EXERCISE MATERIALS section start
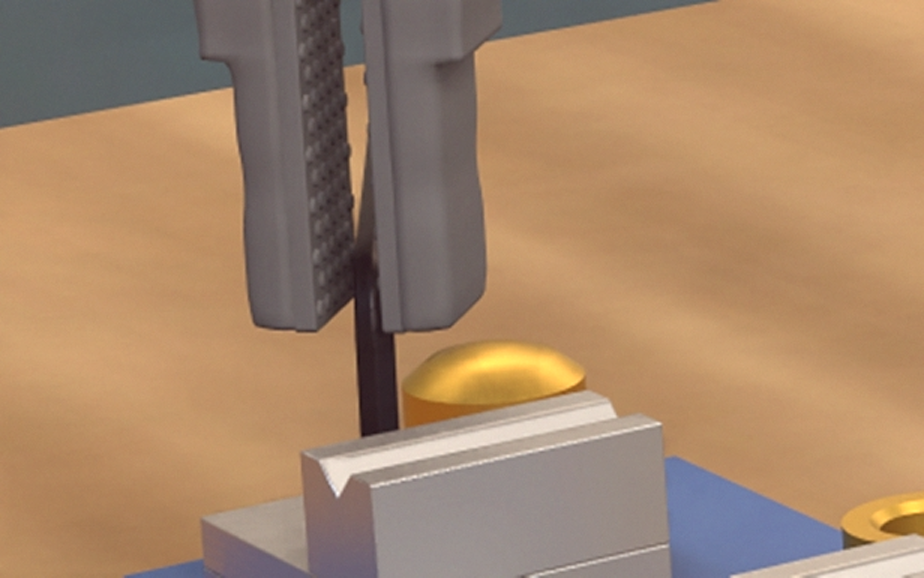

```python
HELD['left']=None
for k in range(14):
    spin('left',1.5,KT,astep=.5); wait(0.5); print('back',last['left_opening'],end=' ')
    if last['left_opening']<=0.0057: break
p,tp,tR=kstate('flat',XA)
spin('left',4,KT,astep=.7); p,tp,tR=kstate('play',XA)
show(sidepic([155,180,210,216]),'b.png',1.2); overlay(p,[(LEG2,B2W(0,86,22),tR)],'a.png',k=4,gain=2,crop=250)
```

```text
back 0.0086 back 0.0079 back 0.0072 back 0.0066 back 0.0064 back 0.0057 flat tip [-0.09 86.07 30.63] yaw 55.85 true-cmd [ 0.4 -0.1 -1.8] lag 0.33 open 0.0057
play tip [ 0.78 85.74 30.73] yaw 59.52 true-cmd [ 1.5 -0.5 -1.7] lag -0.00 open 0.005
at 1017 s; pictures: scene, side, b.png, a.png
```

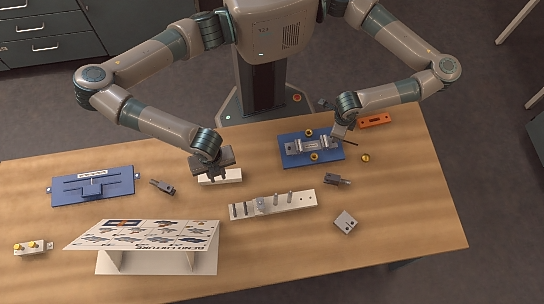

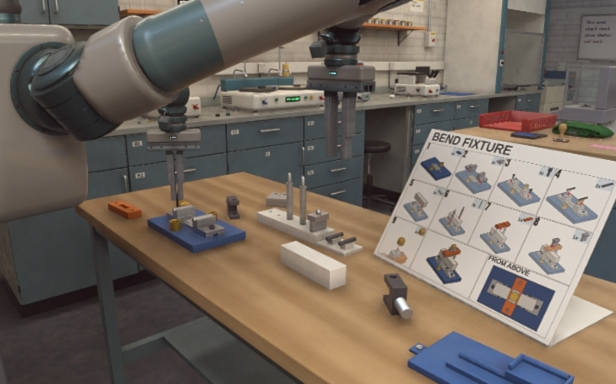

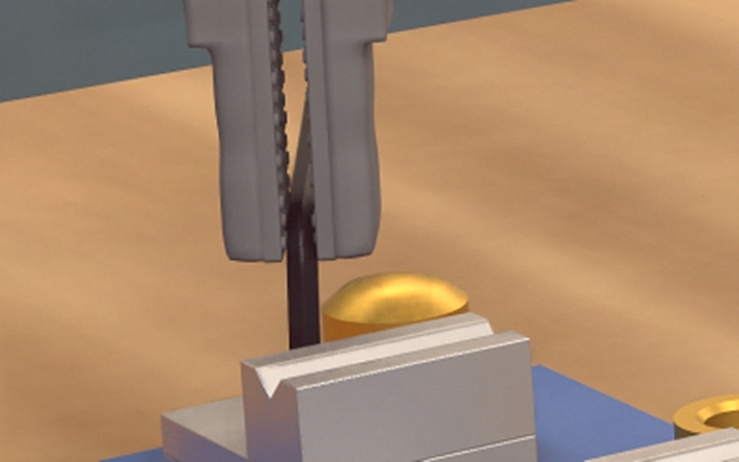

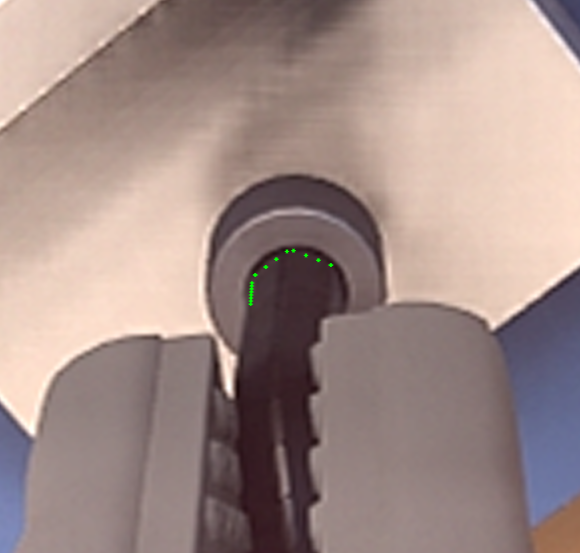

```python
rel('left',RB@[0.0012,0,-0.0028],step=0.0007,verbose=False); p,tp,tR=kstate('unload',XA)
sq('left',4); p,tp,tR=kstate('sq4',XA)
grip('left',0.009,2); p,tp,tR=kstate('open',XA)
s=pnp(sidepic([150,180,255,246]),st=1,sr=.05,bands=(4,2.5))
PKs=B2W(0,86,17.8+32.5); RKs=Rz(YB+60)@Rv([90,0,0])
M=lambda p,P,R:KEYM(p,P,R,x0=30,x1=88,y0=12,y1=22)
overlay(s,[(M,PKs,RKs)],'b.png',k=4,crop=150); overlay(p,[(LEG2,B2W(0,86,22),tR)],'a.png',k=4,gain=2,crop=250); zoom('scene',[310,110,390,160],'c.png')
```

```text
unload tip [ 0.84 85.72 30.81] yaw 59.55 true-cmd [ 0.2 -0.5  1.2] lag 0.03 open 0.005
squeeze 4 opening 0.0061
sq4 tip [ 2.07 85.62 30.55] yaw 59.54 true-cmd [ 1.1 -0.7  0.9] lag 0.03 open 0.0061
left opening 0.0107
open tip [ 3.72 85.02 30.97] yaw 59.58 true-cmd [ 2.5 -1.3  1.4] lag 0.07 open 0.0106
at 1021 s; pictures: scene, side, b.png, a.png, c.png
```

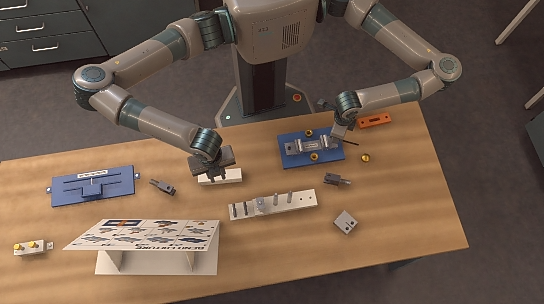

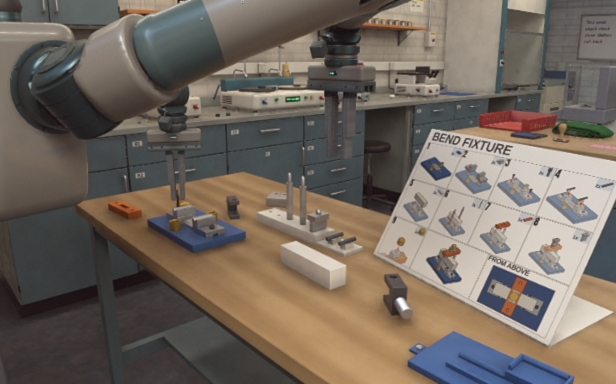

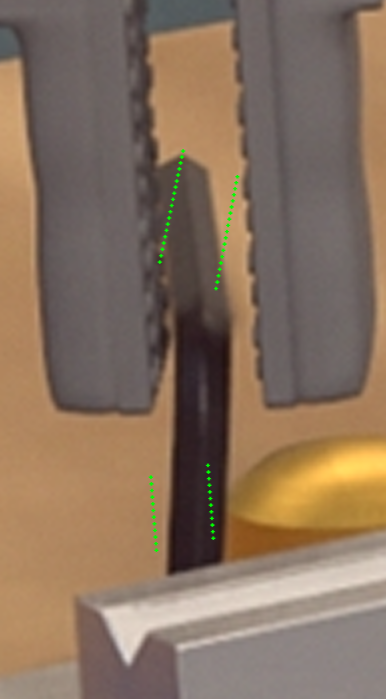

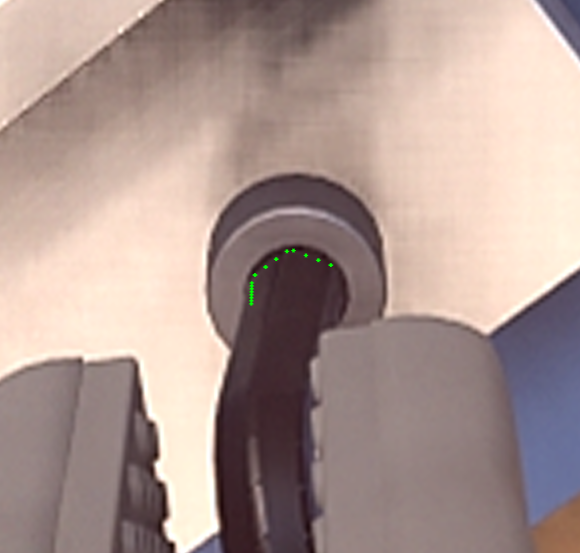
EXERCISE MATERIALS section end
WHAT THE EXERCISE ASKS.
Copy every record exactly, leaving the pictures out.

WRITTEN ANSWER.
```python
HELD['left']=None
for k in range(14):
    spin('left',1.5,KT,astep=.5); wait(0.5); print('back',last['left_opening'],end=' ')
    if last['left_opening']<=0.0057: break
p,tp,tR=kstate('flat',XA)
spin('left',4,KT,astep=.7); p,tp,tR=kstate('play',XA)
show(sidepic([155,180,210,216]),'b.png',1.2); overlay(p,[(LEG2,B2W(0,86,22),tR)],'a.png',k=4,gain=2,crop=250)
```

```text
back 0.0086 back 0.0079 back 0.0072 back 0.0066 back 0.0064 back 0.0057 flat tip [-0.09 86.07 30.63] yaw 55.85 true-cmd [ 0.4 -0.1 -1.8] lag 0.33 open 0.0057
play tip [ 0.78 85.74 30.73] yaw 59.52 true-cmd [ 1.5 -0.5 -1.7] lag -0.00 open 0.005
at 1017 s; pictures: scene, side, b.png, a.png
```





```python
rel('left',RB@[0.0012,0,-0.0028],step=0.0007,verbose=False); p,tp,tR=kstate('unload',XA)
sq('left',4); p,tp,tR=kstate('sq4',XA)
grip('left',0.009,2); p,tp,tR=kstate('open',XA)
s=pnp(sidepic([150,180,255,246]),st=1,sr=.05,bands=(4,2.5))
PKs=B2W(0,86,17.8+32.5); RKs=Rz(YB+60)@Rv([90,0,0])
M=lambda p,P,R:KEYM(p,P,R,x0=30,x1=88,y0=12,y1=22)
overlay(s,[(M,PKs,RKs)],'b.png',k=4,crop=150); overlay(p,[(LEG2,B2W(0,86,22),tR)],'a.png',k=4,gain=2,crop=250); zoom('scene',[310,110,390,160],'c.png')
```

```text
unload tip [ 0.84 85.72 30.81] yaw 59.55 true-cmd [ 0.2 -0.5  1.2] lag 0.03 open 0.005
squeeze 4 opening 0.0061
sq4 tip [ 2.07 85.62 30.55] yaw 59.54 true-cmd [ 1.1 -0.7  0.9] lag 0.03 open 0.0061
left opening 0.0107
open tip [ 3.72 85.02 30.97] yaw 59.58 true-cmd [ 2.5 -1.3  1.4] lag 0.07 open 0.0106
at 1021 s; pictures: scene, side, b.png, a.png, c.png
```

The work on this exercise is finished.